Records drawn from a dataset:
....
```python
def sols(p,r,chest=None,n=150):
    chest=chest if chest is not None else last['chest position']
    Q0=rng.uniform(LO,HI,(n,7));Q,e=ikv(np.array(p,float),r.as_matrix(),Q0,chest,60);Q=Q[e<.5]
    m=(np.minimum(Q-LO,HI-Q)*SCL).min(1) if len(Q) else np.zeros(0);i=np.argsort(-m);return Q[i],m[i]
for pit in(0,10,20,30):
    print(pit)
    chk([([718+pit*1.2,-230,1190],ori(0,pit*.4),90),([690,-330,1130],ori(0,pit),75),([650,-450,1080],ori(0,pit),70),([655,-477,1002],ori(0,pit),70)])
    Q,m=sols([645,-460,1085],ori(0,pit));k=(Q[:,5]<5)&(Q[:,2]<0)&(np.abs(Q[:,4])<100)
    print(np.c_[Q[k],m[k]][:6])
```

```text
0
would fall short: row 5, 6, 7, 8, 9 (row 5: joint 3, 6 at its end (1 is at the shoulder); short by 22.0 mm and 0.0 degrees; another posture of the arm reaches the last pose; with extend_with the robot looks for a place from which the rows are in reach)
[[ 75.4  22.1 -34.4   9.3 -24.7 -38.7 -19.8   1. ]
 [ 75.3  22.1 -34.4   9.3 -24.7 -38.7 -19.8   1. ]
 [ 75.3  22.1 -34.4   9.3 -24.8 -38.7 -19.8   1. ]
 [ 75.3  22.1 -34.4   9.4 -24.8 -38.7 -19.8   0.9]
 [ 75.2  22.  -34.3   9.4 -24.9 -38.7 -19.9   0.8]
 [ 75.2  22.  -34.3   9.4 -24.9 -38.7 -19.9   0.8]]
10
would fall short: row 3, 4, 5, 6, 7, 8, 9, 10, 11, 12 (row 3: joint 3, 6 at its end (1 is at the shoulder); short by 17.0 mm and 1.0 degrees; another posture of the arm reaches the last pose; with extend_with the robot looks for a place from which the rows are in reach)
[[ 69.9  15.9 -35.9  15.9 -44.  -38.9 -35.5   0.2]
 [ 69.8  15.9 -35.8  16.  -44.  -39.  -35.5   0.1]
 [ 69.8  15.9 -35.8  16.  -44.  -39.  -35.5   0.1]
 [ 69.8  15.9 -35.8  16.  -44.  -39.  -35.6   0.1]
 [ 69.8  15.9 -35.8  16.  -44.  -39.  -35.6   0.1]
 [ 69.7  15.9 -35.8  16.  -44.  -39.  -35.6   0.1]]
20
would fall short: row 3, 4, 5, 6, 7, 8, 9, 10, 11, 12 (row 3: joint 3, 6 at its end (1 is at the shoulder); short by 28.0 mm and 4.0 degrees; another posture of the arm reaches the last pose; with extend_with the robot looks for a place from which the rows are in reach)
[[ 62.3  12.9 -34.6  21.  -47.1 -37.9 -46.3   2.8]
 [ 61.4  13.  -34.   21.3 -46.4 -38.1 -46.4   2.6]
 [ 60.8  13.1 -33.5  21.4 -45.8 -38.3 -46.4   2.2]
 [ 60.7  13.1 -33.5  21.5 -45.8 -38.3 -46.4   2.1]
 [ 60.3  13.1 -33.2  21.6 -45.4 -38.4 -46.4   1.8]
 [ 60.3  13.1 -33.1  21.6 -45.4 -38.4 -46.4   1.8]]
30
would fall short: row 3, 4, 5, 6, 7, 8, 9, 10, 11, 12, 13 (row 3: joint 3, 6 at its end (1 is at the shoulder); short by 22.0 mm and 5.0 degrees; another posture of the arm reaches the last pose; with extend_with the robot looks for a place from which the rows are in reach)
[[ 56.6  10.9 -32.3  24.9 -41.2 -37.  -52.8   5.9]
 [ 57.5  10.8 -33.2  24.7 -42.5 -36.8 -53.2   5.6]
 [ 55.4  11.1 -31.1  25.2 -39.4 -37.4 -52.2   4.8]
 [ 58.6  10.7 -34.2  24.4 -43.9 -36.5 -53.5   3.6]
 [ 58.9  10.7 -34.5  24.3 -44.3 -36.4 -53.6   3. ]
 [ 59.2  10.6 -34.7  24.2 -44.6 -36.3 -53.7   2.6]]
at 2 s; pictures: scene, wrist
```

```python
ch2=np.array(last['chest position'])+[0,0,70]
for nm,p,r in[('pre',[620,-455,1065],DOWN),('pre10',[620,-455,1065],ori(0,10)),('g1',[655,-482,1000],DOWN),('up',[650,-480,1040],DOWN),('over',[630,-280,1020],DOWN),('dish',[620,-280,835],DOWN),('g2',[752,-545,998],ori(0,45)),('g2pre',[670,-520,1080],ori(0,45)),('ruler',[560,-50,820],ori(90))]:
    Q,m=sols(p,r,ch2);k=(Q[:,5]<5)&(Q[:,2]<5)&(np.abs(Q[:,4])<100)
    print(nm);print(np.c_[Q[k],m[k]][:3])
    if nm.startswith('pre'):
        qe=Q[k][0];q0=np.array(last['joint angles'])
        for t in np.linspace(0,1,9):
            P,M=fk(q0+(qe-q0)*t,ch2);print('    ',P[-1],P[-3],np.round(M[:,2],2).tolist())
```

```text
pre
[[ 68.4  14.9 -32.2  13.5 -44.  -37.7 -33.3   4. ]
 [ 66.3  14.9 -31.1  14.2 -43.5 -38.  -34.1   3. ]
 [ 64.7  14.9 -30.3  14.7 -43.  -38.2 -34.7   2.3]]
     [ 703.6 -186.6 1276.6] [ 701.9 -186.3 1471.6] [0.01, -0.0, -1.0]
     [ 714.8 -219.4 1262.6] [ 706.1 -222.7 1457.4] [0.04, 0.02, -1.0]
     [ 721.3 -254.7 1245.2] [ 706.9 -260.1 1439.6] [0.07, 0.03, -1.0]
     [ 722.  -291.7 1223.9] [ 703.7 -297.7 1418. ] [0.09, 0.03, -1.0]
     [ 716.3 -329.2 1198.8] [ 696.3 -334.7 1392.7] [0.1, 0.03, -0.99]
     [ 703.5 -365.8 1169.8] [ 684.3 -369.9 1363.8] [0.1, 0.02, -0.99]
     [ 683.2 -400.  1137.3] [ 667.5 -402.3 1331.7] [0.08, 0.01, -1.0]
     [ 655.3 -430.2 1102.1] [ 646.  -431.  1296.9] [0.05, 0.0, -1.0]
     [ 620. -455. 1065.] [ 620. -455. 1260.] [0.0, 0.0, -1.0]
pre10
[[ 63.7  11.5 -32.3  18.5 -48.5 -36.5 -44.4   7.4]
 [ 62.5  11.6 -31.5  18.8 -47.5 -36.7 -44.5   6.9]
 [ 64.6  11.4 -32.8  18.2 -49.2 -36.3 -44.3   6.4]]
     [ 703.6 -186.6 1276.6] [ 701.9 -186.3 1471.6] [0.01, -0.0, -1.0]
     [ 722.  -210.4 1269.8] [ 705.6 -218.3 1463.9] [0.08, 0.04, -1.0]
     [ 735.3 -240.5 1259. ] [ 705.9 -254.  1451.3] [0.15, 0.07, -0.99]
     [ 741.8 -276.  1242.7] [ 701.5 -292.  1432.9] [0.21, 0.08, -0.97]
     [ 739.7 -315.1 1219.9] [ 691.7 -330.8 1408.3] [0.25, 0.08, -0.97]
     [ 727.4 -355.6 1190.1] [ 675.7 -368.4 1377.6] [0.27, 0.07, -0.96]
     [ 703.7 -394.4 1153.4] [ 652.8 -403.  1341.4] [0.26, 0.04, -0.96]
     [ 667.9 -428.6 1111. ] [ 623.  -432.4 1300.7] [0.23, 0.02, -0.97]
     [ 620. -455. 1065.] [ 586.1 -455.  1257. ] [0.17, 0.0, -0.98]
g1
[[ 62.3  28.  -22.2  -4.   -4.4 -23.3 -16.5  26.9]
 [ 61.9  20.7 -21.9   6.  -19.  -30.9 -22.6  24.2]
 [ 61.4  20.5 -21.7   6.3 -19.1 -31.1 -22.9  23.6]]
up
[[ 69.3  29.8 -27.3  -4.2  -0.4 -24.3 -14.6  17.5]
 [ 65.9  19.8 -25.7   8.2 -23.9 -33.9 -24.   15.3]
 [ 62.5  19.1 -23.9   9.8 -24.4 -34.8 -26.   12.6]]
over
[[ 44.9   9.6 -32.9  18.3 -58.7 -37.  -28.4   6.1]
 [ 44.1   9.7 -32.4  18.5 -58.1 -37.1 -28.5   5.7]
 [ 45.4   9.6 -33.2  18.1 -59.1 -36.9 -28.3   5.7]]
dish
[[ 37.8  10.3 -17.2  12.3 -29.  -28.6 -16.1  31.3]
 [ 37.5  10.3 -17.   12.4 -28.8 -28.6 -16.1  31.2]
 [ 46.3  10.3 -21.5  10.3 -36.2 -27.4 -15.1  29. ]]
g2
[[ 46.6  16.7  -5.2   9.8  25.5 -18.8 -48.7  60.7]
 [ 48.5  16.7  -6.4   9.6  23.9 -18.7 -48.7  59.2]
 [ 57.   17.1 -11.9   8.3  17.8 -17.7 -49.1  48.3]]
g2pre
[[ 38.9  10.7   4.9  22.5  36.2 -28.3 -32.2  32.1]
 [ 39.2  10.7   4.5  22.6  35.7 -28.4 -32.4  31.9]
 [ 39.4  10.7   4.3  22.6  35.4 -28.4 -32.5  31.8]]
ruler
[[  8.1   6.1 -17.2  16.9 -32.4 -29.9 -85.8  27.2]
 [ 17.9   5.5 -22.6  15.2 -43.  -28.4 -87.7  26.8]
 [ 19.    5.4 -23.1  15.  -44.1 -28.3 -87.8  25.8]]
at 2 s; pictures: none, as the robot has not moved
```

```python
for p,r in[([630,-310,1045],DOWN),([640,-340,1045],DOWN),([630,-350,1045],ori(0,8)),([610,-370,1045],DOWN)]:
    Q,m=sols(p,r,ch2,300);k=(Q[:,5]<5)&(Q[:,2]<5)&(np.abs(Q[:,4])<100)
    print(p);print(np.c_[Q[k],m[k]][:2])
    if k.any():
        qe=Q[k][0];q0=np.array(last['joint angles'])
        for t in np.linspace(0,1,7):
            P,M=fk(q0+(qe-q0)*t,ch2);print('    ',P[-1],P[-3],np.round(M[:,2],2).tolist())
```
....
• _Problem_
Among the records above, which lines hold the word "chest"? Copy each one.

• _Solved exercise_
def sols(p,r,chest=None,n=150):
    chest=chest if chest is not None else last['chest position']
    Q0=rng.uniform(LO,HI,(n,7));Q,e=ikv(np.array(p,float),r.as_matrix(),Q0,chest,60);Q=Q[e<.5]
ch2=np.array(last['chest position'])+[0,0,70]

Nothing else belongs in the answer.